On Sep 18, 2019, at 8:45 AM, Owen Friel (ofriel) <ofr...@cisco.com> wrote:
> 
>> 
>>  Which means that if PSK was allowed, the server can't look at the packets to
>> distinguish resumption from "raw" PSK.  Instead, the server has to look at 
>> it's
>> resumption cache which may be in a DB.
> 
> The server can use the PskIdentity in the PreSharedKeyExtension to 
> differentiate between an offline PSK used for authentication vs. a PSK 
> established via NewSessionTicket.

  Please define "use".  As an implementor, I can't implement "my code USES a 
field".  I need to know what the code *does* with it.
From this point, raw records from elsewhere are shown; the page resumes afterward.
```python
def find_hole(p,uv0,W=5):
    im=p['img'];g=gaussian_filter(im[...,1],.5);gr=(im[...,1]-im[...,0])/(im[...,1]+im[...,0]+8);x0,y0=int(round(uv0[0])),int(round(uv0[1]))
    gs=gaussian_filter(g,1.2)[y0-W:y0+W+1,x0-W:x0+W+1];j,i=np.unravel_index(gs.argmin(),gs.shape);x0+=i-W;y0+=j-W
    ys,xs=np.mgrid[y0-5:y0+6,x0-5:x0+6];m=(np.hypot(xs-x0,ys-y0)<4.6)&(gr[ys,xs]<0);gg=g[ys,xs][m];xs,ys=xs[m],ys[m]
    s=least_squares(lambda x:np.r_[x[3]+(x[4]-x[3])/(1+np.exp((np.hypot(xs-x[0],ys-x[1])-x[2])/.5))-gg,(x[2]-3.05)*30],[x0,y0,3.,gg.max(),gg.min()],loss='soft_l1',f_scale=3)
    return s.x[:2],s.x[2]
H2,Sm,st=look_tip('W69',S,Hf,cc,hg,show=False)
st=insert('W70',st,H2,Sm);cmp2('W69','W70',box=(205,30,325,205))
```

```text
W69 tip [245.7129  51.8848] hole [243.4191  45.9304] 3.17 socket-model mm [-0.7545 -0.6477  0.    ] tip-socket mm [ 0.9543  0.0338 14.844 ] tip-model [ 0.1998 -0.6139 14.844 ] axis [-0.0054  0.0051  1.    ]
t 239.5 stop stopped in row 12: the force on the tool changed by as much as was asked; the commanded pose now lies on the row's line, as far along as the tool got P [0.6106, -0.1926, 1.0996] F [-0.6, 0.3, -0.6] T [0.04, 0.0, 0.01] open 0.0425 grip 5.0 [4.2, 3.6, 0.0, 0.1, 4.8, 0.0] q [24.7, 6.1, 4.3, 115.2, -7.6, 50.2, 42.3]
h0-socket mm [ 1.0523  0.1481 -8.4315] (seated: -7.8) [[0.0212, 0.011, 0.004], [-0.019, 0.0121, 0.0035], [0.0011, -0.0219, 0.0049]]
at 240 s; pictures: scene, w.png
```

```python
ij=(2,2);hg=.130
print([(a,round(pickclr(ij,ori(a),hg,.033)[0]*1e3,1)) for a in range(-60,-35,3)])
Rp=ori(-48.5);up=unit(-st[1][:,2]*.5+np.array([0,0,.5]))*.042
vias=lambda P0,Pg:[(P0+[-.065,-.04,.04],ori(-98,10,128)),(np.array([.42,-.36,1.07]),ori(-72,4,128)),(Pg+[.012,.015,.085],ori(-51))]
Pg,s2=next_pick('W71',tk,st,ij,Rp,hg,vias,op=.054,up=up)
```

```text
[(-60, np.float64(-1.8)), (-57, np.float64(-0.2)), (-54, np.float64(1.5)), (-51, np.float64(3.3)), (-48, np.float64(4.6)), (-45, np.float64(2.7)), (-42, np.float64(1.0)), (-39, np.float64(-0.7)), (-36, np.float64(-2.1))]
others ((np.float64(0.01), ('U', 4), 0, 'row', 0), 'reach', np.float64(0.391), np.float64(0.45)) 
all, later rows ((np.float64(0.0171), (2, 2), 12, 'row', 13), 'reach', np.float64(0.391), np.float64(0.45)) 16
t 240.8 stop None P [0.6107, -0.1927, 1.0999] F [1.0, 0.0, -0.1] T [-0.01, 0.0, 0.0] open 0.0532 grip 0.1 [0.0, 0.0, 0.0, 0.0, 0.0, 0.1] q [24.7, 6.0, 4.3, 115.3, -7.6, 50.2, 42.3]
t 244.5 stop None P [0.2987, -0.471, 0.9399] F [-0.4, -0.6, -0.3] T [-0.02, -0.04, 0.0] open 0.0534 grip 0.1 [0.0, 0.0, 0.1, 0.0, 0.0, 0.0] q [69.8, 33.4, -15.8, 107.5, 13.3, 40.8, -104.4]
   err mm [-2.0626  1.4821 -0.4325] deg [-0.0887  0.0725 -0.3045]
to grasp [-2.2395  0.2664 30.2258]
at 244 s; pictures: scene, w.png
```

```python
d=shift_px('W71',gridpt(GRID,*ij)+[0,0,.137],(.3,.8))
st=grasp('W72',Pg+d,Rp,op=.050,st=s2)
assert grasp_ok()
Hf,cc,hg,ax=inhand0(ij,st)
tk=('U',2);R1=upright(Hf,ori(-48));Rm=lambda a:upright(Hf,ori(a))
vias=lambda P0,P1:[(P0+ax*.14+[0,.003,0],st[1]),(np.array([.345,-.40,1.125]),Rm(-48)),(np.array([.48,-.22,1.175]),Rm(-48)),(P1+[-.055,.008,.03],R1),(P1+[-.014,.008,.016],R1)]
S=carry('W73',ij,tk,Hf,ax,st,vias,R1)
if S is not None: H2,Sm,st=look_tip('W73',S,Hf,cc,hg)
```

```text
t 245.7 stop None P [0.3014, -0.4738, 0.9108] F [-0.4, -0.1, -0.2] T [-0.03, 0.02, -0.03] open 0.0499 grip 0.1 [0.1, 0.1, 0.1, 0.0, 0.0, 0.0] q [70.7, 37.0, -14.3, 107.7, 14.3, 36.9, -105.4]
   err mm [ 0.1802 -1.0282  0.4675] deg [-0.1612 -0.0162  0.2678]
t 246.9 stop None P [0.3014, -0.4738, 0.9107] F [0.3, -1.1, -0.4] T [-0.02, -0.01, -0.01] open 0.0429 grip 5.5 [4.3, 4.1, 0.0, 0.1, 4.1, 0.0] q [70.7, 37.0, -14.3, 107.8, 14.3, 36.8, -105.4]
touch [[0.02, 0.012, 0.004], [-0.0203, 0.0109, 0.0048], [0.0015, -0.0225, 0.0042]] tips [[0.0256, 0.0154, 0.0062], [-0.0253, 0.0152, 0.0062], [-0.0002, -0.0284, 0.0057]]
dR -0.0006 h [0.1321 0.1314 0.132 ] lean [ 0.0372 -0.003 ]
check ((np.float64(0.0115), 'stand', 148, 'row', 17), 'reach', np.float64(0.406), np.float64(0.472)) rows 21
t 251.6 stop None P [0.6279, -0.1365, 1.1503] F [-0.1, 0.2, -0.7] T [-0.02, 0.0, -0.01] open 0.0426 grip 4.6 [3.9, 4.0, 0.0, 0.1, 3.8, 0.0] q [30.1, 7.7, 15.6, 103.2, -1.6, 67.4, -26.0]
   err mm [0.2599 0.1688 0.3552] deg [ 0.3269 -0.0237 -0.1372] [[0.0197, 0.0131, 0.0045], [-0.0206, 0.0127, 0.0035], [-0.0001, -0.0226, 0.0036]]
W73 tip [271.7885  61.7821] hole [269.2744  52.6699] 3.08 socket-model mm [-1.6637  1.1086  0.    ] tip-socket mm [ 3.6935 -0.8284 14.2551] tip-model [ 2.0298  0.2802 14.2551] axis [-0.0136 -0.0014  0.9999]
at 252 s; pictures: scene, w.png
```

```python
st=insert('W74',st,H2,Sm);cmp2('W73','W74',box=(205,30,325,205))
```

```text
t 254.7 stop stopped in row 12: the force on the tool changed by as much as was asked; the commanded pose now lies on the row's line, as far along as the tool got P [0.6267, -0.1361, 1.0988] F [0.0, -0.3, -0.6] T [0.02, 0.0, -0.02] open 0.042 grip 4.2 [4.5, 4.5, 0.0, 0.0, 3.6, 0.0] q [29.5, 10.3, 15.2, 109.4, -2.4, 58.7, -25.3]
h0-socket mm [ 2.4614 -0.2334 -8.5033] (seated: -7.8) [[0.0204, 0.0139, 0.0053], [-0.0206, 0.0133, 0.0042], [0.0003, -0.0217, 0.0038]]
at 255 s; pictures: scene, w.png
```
  How does the code differentiate between PSK identities?  Are the identity 
formats different?  If so, how and why?

  What prevents a malicious attacker from "using" a format which matches an 
identity coming from NewSessionTicket?

  My understanding is that the code *cannot* make any decisions simply by 
looking at the PSK identity field.  Instead, it has to look at the resumption 
cache to see if a given PSK matches a cached one.  Or maybe the code looks in a 
DB to see if the given PSK is a real "end-user" PSK in the DB.

  Simply waving your hands and saying it "uses" a field is unhelpful.  Please 
give substantive feedback and/or advice about what the code *does*.

  Alan DeKok.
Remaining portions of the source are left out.